Ele bateu a bengala com força no chão, fingindo estar bravo:
— Ouviu isso? Não trate as palavras do médico como vento nos ouvidos. Menina, a partir de agora, o Carlos vai se mudar para a sua casa. Eu cuido da Joana, não vou atrapalhar a rotina nem os estudos dela, pode ficar tranquila. Quero que você se cuide e tenha essa criança com saúde. Menina, eu conto que você viva cem anos.
Ao dizer as últimas palavras, a voz do Velho Senhor embargou.
Quem gostaria de ver uma jovem partir antes de um velho?
Ele ainda esperava que a menina fizesse o Carlos tomar jeito.
Seu neto Carlos finalmente tinha se apaixonado de verdade.
Paloma sorriu serenamente:
— Estou bem, já não dói mais.
Dizendo isso, ela estendeu a mão e puxou o dedo mínimo do Sr. Renan.

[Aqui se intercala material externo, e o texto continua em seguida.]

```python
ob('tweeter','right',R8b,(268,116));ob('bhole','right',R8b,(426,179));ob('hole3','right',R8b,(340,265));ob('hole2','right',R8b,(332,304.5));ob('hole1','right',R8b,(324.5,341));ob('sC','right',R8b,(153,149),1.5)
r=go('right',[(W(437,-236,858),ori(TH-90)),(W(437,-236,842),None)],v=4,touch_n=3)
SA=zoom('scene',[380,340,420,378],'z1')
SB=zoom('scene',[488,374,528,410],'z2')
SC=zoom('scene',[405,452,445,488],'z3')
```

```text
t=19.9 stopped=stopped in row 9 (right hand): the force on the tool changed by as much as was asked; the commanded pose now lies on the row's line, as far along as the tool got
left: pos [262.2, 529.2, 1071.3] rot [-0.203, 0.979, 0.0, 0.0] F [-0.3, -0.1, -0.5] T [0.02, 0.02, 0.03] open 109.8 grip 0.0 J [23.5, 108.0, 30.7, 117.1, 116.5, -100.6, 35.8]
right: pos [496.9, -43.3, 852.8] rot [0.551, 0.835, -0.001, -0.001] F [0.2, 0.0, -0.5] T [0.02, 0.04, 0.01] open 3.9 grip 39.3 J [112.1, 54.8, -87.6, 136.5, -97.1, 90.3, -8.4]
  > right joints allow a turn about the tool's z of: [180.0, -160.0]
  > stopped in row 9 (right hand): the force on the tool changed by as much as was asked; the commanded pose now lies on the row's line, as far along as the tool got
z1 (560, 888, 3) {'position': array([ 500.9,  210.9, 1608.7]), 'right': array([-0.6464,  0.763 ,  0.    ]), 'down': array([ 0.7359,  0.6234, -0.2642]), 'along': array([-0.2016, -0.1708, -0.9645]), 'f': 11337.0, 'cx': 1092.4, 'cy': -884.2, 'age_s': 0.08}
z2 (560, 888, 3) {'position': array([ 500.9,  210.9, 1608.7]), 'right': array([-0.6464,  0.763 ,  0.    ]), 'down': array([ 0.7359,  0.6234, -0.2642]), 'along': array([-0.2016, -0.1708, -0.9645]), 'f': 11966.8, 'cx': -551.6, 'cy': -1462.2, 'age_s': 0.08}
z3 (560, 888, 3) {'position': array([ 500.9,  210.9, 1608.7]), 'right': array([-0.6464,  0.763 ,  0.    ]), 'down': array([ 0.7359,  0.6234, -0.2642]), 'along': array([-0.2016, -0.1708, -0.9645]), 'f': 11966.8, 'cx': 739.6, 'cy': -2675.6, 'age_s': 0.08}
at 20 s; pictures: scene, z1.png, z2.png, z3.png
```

O Velho Senhor ainda estava amuado, orgulhoso, recusando-se a ceder.
Mas logo amoleceu, sentando-se à beira da cama e dando instruções incansáveis e carinhosas.
Paloma, recostada na cabeceira, ouvia com paciência.
— Ela também sentia dor pelo Velho Senhor.
Depois do sermão, o Sr. Renan virou-se para Carlos, que estava perto da janela:
— Ouviu bem? Assim que a menina voltar para a mansão, você vai morar lá. Homem solteiro e mulher solteira, não precisam ter medo de fofoca.
Carlos estava encostado no balcão.
As pernas longas estendidas naturalmente.
Seu olhar pousou no rosto de Paloma, notando que ela não desviou o olhar. Ele sorriu:
— Está bem, farei como o senhor manda.
O Sr. Renan bateu a bengala no chão novamente:
— Tome jeito! Nada de sair por aí com outras mulheres. Se eu souber, arranco seu couro. Estou confiando a menina a você, cuide bem dela.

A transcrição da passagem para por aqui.